I Led Dozens of Meta System Design Interviews, Here's The Right Way to Prep
2024-8-5 22:4:12 Author: hackernoon.com(查看原文) 阅读量:1 收藏

When coordinating your interview at Meta (formerly Facebook), you'll be asked whether you want to do a System Design Interview ("Pirate") or a Product/API Design Interview ("Pirate X").

As a systems engineer myself, I chose the System Design Interview. Since you're here, I'm guessing that's your choice, too.

After conducting system design interviews for dozens of candidates at Meta (as well as Microsoft and Educative), I've seen the good and the bad — as well as the common factors behind success in these interviews. Today, I'll share a complete system design guide for success I wish I could've given other candidates, and break down 9 common System Design Interview problems a SWE candidate applying to Meta might face.

Let's get started.

After some introductions, the system design interview begins with a design problem. The question will be broad, asking you to design a large-scale distributed system for an application or software system (e.g., Design Uber).

Since the question is vague, you'll be expected to ask follow-up questions to understand the problem, define its scope, and determine the requirements and possible constraints.

You'll then start with your design. After discussing functional and non-functional requirements, you'll select major components and their interactions in a high-level design. Following the high-level design, you'll provide a storage schema for data and define API models.

After this, you can begin the detailed design, wherein you'll discuss each component and addressing any deficiencies in the high-level design. This can involve discussing data structures, algorithms, communication protocols, or implementation details.

Devising an efficient solution for a system design problem is challenging as it involves various skills, including the basics of networking, distributed systems, databases, architecture, etc. However, interviewers aren't unrealistic about your skill set or experience, and expectations are certainly lower for junior engineers than for senior engineers.

The highest-performing candidates have excellent communication skills.

System design interviews are highly discussion-based, so you should be sure to communicate your thought process as you go. You'll be expected to respond to follow-up questions to discuss other design aspects, evaluate already-defined requirements, and highlight distinctive features. These are opportunities to demonstrate your depth of knowledge to your interviewer and prove that you have the appropriate knowledge for your desired role/level.

This being said, you can expect much discussion at the end while you're evaluating and getting feedback on your final design. This makes time management important. Your interview will be approximately 45 minutes long, with 5 minutes for introductions. You should budget no more than 30 minutes for the design process so you can have enough time for discussion at the end.

The process for the system design interview at Meta

Interested in cracking design interviews at other top companies? Check out another blog, Beginner’s guide to system design interviews at FAANG/MAANG, for more insider tips about how to navigate system design interviews in big tech.

Now that you know what to expect, let's discuss some common questions in system design interviews at Meta.

For each design problem below, we'll discuss the starting points for their detailed design: their functional/ nonfunctional requirements and high-level design.
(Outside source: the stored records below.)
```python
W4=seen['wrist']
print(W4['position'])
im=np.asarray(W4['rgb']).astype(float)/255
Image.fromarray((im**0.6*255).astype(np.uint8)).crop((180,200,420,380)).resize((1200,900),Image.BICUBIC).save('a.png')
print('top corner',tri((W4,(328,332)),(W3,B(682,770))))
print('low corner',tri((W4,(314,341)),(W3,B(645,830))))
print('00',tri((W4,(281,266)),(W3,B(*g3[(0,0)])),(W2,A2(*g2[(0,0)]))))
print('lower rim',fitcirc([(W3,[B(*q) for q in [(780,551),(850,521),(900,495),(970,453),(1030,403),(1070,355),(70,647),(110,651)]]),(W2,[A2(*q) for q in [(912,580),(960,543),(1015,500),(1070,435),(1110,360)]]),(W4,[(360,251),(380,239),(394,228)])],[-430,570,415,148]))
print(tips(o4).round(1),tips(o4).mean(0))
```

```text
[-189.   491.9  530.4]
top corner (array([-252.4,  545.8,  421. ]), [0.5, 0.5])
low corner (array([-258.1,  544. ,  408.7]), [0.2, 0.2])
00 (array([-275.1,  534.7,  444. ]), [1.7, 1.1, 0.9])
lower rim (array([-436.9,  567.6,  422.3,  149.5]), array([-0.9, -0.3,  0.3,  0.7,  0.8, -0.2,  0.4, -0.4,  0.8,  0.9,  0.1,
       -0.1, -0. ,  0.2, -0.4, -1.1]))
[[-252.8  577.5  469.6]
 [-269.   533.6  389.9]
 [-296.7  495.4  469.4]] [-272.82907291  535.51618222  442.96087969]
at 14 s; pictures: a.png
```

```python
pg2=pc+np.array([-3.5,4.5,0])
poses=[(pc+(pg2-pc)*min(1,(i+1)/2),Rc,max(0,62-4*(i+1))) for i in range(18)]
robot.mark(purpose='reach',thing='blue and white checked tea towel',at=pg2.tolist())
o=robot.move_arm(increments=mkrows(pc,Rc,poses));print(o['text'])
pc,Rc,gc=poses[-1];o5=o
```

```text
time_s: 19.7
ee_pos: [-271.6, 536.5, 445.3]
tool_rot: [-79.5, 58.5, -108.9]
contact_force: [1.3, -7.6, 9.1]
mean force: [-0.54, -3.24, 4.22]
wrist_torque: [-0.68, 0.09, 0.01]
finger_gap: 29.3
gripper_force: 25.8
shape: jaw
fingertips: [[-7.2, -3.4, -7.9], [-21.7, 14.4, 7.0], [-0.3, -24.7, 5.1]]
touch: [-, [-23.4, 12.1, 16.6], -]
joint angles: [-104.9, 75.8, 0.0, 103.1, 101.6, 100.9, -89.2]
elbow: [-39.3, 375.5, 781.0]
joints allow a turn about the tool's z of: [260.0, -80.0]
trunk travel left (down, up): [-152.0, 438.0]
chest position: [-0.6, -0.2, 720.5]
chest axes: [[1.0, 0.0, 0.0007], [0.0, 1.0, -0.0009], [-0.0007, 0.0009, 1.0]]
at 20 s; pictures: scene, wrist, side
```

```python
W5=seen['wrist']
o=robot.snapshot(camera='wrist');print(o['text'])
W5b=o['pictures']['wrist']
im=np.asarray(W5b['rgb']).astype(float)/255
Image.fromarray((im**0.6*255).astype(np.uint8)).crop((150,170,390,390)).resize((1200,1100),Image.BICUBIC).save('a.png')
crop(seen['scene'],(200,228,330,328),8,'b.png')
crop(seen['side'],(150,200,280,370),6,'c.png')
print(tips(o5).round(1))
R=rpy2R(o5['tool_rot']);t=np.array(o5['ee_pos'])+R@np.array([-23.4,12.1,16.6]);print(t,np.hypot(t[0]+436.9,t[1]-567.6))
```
1) Design a system for the chess game

Problem statement: Design a two-player online chess game. It needs to be fast, reliable, and support 100 million monthly active users (MAU) playing one game a week.

I’ll stick to the following requirements for the system of chess game:

  • Functional requirements:
    • Create a game: The system should be able to create a game for two online players. It will also enable the white side to start first. The ranking and rating algorithms will select and direct these players to the same board.
    • Record each player’s status: The system should be able to store game information, each player’s moves, and statistics, such as win, loss, best, and worst openings.
    • Valid moves: The system should ensure each move is valid via an accurate chess program. Also, none of the players can undo or cancel a move.
    • Display each move: The system should display each move to both players.
    • Game termination: The system should ensure the game termination states such as checkmate, resignation, forfeit, or stalemate.
  • Nonfunctional requirements:
    • Latency: The system’s latency should be within 100 ms to ensure smooth gameplay and quick response time.
    • Reliability: The system should continue functioning correctly even if any parts fail.
    • Scalability: The system should support a large number of users, at least 100 million MAU.
    • Consistency: The data accessed by different players should be accurate and reflect the latest state of the game.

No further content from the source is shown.